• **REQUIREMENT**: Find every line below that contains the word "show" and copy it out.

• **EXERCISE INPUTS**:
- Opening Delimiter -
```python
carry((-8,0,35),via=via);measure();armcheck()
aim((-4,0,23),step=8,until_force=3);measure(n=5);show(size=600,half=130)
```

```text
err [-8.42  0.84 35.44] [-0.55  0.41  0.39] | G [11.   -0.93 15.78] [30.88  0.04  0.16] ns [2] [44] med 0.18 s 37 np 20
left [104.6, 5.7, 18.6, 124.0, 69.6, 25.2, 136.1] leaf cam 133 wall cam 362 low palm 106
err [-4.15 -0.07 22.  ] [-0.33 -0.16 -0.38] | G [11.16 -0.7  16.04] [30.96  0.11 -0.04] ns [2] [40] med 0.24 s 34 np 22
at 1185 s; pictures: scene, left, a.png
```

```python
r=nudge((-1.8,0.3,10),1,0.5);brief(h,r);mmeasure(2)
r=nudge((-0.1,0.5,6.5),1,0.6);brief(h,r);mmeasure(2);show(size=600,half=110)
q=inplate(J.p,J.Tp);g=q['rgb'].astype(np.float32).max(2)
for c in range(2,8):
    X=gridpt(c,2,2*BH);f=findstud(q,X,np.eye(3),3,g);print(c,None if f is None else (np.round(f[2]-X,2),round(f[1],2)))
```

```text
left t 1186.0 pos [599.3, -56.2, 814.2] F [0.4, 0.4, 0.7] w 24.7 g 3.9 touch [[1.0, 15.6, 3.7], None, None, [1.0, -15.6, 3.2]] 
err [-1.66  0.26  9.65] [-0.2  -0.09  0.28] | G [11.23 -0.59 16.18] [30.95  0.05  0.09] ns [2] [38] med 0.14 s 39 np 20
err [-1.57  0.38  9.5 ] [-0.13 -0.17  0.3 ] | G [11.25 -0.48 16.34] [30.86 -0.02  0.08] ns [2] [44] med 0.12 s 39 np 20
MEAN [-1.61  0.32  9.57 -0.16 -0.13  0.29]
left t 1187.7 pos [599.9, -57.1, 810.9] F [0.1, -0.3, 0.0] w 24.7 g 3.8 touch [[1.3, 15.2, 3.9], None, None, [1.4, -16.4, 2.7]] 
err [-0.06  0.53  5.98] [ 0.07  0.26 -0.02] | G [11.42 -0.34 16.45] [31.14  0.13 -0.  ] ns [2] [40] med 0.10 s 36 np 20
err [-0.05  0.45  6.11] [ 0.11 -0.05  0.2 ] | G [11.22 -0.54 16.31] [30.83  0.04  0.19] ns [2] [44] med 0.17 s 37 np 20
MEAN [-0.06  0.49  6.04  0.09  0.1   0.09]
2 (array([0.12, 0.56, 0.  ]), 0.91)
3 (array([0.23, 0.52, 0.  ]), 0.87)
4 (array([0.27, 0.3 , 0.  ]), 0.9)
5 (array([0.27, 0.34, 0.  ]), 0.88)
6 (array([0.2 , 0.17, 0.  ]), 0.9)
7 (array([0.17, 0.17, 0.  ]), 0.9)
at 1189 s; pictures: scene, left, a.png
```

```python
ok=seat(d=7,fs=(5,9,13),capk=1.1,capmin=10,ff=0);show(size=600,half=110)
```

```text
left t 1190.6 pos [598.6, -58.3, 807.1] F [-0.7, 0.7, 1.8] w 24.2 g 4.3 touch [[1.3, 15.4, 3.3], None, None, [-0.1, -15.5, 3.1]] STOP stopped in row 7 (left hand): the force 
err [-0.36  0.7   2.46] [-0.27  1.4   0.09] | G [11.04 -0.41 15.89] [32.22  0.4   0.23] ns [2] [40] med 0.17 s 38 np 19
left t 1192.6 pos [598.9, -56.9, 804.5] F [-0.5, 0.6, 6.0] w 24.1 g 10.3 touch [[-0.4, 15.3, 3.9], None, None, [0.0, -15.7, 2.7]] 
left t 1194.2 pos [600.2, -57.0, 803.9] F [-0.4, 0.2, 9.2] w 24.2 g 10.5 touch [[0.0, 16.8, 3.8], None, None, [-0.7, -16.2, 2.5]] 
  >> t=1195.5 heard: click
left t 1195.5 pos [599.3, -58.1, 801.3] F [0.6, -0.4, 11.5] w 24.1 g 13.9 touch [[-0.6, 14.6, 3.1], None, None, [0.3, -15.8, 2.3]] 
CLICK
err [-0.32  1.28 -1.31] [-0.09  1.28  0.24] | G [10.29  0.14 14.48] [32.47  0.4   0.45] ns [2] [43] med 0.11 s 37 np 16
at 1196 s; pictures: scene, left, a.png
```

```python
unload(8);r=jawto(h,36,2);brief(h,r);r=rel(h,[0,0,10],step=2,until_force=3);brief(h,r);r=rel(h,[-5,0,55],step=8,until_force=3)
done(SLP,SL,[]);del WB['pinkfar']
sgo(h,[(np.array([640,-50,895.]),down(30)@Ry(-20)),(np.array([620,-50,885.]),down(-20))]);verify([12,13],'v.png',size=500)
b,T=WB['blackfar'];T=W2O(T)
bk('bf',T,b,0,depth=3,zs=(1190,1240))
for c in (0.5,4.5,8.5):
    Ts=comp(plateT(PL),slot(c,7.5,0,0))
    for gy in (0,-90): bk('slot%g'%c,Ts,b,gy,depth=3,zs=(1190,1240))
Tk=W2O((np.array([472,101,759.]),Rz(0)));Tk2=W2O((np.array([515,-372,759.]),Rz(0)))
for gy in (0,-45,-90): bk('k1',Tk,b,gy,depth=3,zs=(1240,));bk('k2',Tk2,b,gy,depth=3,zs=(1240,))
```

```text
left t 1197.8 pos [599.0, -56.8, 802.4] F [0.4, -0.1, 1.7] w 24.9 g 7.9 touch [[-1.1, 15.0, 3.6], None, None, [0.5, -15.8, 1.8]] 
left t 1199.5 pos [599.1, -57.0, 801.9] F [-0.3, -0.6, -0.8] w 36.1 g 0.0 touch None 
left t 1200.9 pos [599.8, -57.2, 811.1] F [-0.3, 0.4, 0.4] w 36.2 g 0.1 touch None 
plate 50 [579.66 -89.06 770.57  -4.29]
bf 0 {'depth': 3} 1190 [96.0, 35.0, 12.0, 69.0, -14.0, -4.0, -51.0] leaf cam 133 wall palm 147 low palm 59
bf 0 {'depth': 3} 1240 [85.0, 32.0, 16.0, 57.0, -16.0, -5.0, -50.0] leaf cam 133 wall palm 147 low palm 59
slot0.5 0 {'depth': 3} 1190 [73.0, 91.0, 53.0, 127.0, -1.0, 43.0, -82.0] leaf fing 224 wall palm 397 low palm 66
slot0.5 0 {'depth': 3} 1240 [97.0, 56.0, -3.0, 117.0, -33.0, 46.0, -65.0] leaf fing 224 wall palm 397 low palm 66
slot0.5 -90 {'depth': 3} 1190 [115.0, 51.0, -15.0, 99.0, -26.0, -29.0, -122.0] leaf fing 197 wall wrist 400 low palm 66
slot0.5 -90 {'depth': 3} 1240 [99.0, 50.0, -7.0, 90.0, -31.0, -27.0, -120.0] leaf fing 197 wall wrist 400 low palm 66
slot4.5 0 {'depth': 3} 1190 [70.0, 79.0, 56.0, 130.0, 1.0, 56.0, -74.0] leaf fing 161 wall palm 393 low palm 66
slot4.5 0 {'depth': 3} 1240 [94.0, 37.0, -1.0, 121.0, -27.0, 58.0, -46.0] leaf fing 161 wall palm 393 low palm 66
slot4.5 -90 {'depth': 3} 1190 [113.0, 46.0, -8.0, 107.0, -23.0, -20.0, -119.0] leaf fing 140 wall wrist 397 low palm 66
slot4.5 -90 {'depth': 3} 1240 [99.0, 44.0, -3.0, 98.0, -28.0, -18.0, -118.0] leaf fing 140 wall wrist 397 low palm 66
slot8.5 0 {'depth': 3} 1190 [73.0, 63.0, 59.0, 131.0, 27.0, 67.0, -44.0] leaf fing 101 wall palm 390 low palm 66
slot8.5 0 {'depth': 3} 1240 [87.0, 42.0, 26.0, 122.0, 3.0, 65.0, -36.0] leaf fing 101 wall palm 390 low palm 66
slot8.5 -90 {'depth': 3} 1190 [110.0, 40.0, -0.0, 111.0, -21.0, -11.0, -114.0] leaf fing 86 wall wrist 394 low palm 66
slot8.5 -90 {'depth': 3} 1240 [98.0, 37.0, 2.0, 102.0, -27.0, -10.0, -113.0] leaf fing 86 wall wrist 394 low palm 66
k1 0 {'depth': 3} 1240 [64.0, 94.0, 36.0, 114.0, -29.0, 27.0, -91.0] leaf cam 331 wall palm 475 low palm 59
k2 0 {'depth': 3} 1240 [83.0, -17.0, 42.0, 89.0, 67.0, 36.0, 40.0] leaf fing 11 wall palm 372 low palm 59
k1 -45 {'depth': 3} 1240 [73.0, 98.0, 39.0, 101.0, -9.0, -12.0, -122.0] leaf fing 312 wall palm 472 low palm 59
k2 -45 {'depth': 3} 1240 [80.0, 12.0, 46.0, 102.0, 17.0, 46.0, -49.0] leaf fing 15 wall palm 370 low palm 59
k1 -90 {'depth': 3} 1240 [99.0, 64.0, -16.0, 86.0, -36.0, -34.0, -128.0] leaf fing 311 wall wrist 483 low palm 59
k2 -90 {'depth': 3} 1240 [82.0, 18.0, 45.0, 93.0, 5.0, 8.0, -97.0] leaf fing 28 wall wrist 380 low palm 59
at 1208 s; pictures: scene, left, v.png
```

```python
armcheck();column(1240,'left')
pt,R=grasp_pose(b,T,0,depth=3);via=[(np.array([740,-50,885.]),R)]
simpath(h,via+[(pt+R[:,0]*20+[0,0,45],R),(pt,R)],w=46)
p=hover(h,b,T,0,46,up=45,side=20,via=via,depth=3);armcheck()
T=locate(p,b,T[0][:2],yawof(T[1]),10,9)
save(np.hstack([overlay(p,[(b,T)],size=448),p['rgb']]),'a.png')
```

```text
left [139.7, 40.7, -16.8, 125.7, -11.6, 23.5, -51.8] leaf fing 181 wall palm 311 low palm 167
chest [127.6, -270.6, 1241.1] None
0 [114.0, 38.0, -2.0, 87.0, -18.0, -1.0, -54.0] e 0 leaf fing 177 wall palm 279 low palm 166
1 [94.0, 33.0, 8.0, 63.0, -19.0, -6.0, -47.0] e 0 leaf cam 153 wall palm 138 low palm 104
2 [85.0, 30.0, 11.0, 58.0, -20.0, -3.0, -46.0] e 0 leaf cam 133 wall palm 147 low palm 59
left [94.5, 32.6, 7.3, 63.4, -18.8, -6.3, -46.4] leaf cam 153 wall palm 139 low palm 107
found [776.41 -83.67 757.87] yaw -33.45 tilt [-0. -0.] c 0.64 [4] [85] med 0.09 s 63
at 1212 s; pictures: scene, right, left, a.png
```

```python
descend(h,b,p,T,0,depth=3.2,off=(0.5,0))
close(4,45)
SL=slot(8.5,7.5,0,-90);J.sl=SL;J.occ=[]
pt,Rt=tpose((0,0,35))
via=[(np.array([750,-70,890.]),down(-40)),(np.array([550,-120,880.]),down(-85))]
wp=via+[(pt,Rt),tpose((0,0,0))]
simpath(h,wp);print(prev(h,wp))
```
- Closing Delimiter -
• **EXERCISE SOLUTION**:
aim((-4,0,23),step=8,until_force=3);measure(n=5);show(size=600,half=130)
r=nudge((-0.1,0.5,6.5),1,0.6);brief(h,r);mmeasure(2);show(size=600,half=110)
ok=seat(d=7,fs=(5,9,13),capk=1.1,capmin=10,ff=0);show(size=600,half=110)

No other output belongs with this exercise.